BES
Belediye Emekçileri Sendikası'nın başlattığı eylemler, Türkiye ve geri kalmış ülkelerdeki benzerlerini aratmayan şekilde, polis engeline takıldı.
Belediye çalışanları maaşlarını alamadıkları gerekçesiyle, haklı olarak, eylem yapıyor ve eylemleri her türlü hukuka uygun. Nicedir maaşlarını alamayan emekçiler sadece kendileri için yaşamadıkları düşünüldüğünde bakmak zorunda oldukları ailelerinin hayatları ve emeklerinin gaspedilmesine tepki gösteriyorlar.
Polis neye hangi amaca hizmet ettikleri belli olmayan şekilde emekçilerin eylem hakkına alalen tecavüz ediyorlar.
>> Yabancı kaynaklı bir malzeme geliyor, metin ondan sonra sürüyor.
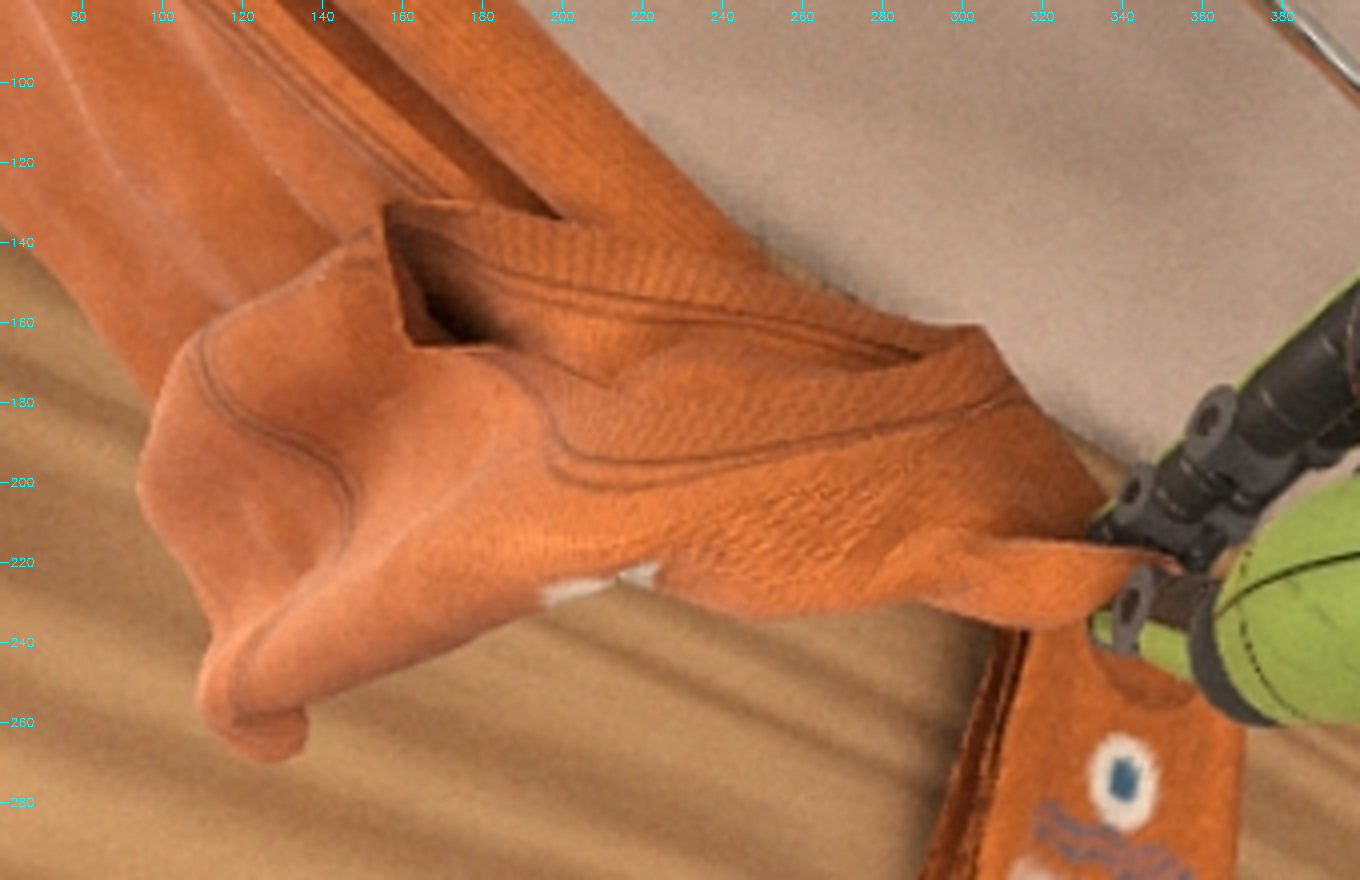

Gerekçeleri çok anlamsız ve palavra olduğu belli; vatandaşlar üşüyor, vatandaşa hizmet gitmiyor... İyi güzel de üşüyen vatandaşları anlıyorum ama uzun süredir maaşlarını alamayan ve bu nedenle aç, susuz kalan ve üşüyen emekçiler vatandaş değil mi?
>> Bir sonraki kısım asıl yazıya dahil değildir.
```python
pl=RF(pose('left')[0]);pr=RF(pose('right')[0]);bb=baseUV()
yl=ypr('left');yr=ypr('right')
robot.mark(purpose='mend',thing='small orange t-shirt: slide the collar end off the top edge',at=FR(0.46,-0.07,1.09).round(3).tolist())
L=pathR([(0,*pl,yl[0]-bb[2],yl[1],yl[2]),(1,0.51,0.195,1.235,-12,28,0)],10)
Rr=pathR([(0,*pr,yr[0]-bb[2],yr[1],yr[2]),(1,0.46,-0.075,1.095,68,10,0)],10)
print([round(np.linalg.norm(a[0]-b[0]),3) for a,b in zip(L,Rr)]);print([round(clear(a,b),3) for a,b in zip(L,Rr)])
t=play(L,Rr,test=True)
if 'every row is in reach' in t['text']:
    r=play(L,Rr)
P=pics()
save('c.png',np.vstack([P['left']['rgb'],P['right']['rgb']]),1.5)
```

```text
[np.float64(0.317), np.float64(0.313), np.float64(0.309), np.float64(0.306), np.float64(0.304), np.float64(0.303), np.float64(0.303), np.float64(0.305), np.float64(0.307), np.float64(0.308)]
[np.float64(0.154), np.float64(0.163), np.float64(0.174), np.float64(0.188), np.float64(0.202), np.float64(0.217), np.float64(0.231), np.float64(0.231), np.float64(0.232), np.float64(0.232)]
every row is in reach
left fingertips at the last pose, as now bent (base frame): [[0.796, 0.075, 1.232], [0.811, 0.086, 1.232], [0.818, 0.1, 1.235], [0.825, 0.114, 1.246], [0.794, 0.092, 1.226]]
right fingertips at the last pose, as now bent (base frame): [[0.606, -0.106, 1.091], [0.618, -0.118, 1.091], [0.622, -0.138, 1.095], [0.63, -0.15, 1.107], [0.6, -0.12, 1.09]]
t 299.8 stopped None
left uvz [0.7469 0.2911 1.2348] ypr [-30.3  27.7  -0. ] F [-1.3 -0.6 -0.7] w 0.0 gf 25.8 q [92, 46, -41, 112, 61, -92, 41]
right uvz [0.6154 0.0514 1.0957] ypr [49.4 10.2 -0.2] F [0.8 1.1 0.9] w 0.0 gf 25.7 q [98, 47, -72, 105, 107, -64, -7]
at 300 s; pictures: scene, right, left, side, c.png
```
Ve eğer gerçekten emekçiler işlerini yapmıyorsa onlara müdahale etmek polisin işi değil ki. Kaldı ki, polis burada açık bir şekilde hak gaspediyor, hukuku çiğniyor.. Eğer ille da bir müdahale edilecekse (yargı yada polis tarafından) müdahale edilmesi gerekenler emekçiler değil, emekçilerin emeklerinin karşılığını vermeyen kişilere yapmalıdır. Eylem başlı başına sesini duyurma aracı ve bu araç her vatandaşın en doğal hakkıdır. Vatandaşların eylem hakkını hukuksuzca engellemek ve bunu anlamsız bir biçimde meşru göstermenin hiç bir makul tarafı yoktur. Anlaşılan Kıbrıs hükümeti ‘polis devleti’ örneğini güzel bir şekilde gösteren Türkiye'den baya bir etkilenmiş… BES’e bu haklı mücadelelerinde destek verdiğimi açık bir şekilde söylüyorum..
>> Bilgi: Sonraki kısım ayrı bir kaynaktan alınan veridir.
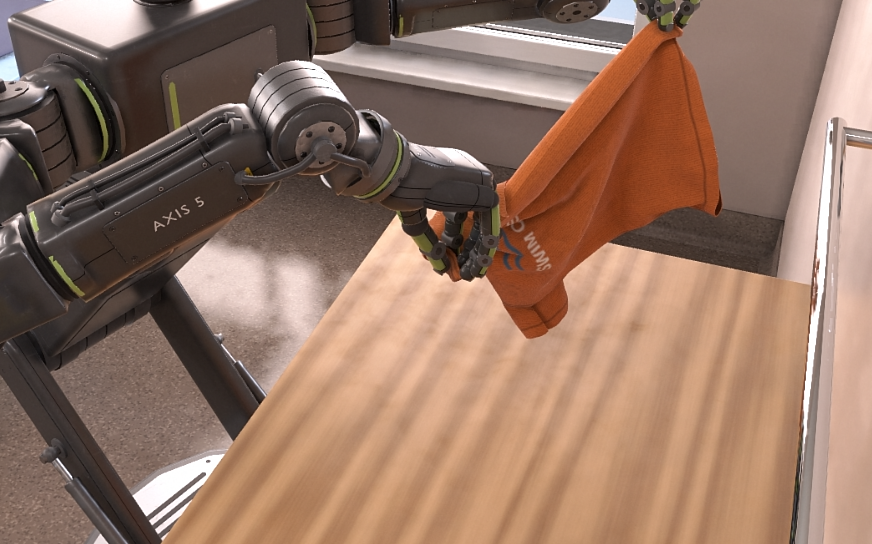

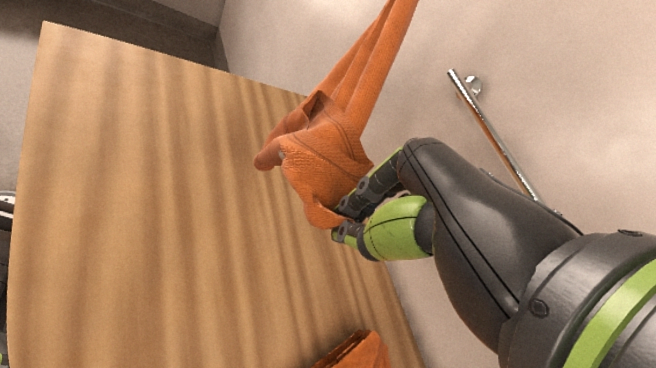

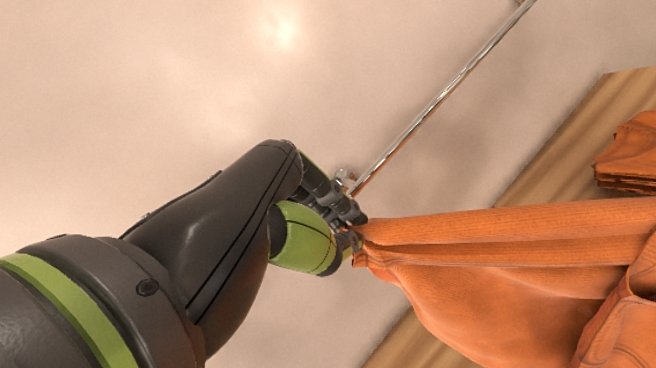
HASPOLATTA VAKFA ARAZİ KİRALAMA
Ben daha önceki yazılarımda da çokça değindim, yine söyleyecem o meçhul vakıfın sahipleri Türkiye'de toplum mühendisliğine soyunmuş, şimdi de hedefinde Kıbrıs olan ‘Gülen Cemaatidir’. Bu sadece bir öngürüdür ama inanın güçlü bir öngürüdür. Nereden mi biliyorum?
Bizzat Recep Tayyip Erdogan’ı Kıbrıs başkanı ve cumhurbaşkanını aratacak kadar güçlü kaç cemaat var sizce?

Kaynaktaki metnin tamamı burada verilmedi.